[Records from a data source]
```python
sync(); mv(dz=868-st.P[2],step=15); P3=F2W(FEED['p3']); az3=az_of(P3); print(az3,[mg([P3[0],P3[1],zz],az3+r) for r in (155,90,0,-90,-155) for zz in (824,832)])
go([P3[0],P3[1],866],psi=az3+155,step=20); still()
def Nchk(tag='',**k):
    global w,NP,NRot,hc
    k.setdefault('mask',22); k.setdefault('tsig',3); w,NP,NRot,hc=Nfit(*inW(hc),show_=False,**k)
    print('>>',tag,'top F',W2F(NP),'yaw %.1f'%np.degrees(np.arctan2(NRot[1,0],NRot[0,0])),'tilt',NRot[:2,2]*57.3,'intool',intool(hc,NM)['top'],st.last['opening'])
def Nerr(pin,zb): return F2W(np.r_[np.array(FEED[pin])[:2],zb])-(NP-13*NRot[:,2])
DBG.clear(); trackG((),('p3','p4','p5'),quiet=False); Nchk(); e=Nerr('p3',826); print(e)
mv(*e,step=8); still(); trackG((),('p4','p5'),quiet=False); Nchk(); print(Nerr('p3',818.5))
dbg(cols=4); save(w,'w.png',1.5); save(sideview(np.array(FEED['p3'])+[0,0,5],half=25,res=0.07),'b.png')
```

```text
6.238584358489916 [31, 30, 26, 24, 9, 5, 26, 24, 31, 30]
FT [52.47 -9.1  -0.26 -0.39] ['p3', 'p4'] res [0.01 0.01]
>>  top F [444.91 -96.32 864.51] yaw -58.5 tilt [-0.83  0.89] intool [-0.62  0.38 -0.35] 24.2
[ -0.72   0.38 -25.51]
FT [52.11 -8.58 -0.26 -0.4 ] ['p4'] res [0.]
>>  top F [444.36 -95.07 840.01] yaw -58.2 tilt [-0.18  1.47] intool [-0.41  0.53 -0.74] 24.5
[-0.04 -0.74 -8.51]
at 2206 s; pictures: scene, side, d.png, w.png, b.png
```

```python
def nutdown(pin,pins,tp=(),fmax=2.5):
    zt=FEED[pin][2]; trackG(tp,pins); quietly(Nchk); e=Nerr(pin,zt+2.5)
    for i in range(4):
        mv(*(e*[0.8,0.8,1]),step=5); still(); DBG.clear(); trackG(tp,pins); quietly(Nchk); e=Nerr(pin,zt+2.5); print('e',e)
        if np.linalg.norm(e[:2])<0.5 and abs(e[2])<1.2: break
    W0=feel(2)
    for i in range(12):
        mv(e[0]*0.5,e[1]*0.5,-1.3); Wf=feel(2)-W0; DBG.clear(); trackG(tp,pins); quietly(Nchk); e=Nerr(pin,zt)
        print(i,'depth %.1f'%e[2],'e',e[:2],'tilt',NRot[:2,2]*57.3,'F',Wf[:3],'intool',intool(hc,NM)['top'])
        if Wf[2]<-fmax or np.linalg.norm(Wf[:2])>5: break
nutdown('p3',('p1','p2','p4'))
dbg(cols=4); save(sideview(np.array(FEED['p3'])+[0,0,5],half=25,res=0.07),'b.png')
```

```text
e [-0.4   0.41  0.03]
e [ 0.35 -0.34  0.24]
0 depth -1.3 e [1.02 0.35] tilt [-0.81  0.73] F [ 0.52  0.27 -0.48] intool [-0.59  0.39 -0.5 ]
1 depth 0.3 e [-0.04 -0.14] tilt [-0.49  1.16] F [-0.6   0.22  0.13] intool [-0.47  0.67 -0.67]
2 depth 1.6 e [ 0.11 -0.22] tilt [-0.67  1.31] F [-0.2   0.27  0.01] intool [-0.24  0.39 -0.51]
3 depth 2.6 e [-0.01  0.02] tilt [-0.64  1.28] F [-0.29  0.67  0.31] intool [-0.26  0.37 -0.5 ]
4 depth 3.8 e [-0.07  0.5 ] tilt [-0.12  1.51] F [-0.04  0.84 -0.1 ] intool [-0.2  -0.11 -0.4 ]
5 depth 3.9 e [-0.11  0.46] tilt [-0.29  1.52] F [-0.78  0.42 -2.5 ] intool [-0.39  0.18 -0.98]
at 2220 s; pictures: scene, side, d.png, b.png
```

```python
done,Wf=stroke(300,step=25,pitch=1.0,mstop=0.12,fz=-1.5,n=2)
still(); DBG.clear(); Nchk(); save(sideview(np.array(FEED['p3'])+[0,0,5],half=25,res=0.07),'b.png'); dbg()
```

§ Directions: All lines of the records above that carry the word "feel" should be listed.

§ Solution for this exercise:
    W0=feel(2)
        mv(e[0]*0.5,e[1]*0.5,-1.3); Wf=feel(2)-W0; DBG.clear(); trackG(tp,pins); quietly(Nchk); e=Nerr(pin,zt)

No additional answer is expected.